Drill-and-fill aeration is one of several options that can improve a putting green root zone profile beyond the capabilities of conventional core aeration.

Deep root zone modification of soil-based putting greens can provide significant, long-lasting benefits and mid to late fall can be a great time to do the work. Conventional core aeration practices typically affect the upper 3 to 4 inches of the root zone profile and may not fully address internal drainage issues. Over time, conventional core aeration performed at the same depth can also leave the underlying soil compacted. Implementing a program that targets deeper portions of the root zone profile can improve internal drainage, turf rooting and overall putting green performance. Putting greens with drainage systems tend to benefit the most from deep root zone modification.

Several options exist for deep root zone modification and each has its unique benefits.
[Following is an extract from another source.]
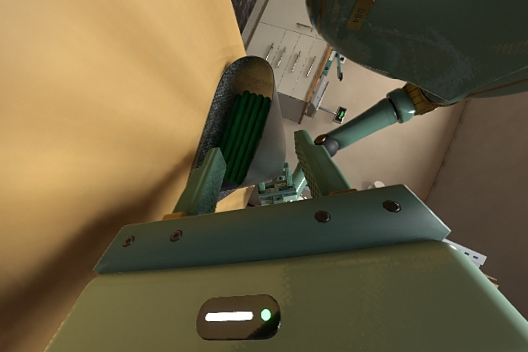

While one technique may be highly beneficial in one situation, it may not be the best choice for others. Consider the following options to supplement your conventional cultivation practices:


Drill and fill – This process drills holes up to 12 inches deep into a putting green on 6-inch centers, removing soil and backfilling each hole with sand to create deep sand columns in the root zone profile. The process can be labor intensive, but it infuses a significant amount of sand deep into the root zone profile that provides long-lasting benefits.
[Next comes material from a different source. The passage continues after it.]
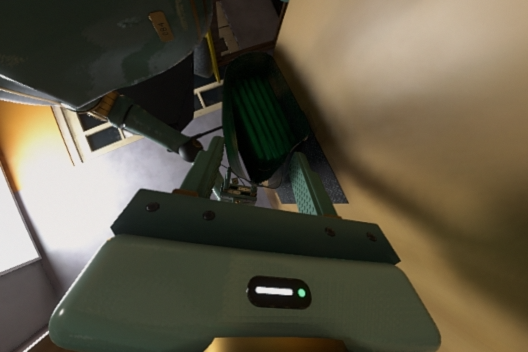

  • Ideal applications – Putting greens with poor internal drainage – e.g., soil-based putting greens.


Deep-tine aeration – Most commonly this process is performed with solid tines that can penetrate up to 10 inches deep. Solid tines do not remove material but they fracture, loosen and alleviate compaction in subsoils that are not reached by conventional core aeration. Deep-tine aeration generally requires no cleanup and surface disruption is minimal.

  • Ideal applications – Relieving compaction in all soil types. Perform deep-tine aeration during late fall to create open columns for drainage during freeze and thaw cycles.


Sand injection – Machines can use high-pressure water to inject sand into a putting green root zone profile. The sand channels created by this process often mimic the shape of a water droplet – i.e., narrow near the top and wider at the bottom. This method does not infuse sand as deeply as drill and fill, but it is faster and much less disruptive to the playing surface. Performing sand injection immediately after deep-tine aeration will help infuse sand deeper into the profile; however, no material is removed from the profile during sand injection.

  • Ideal applications – Putting greens with excess organic matter in the upper 2-6 inches of the soil profile and soil-based putting greens with a shallow – i.e.,1- to 3-inch deep – modified root zone.


Each of these practices can improve putting green performance when used in the right situation, but they are not replacements for conventional core aeration. However, implementing one of the above practices can improve drainage and alleviate compaction deep within your putting greens. For more information about which option is best for your facility, contact your regional USGA agronomist.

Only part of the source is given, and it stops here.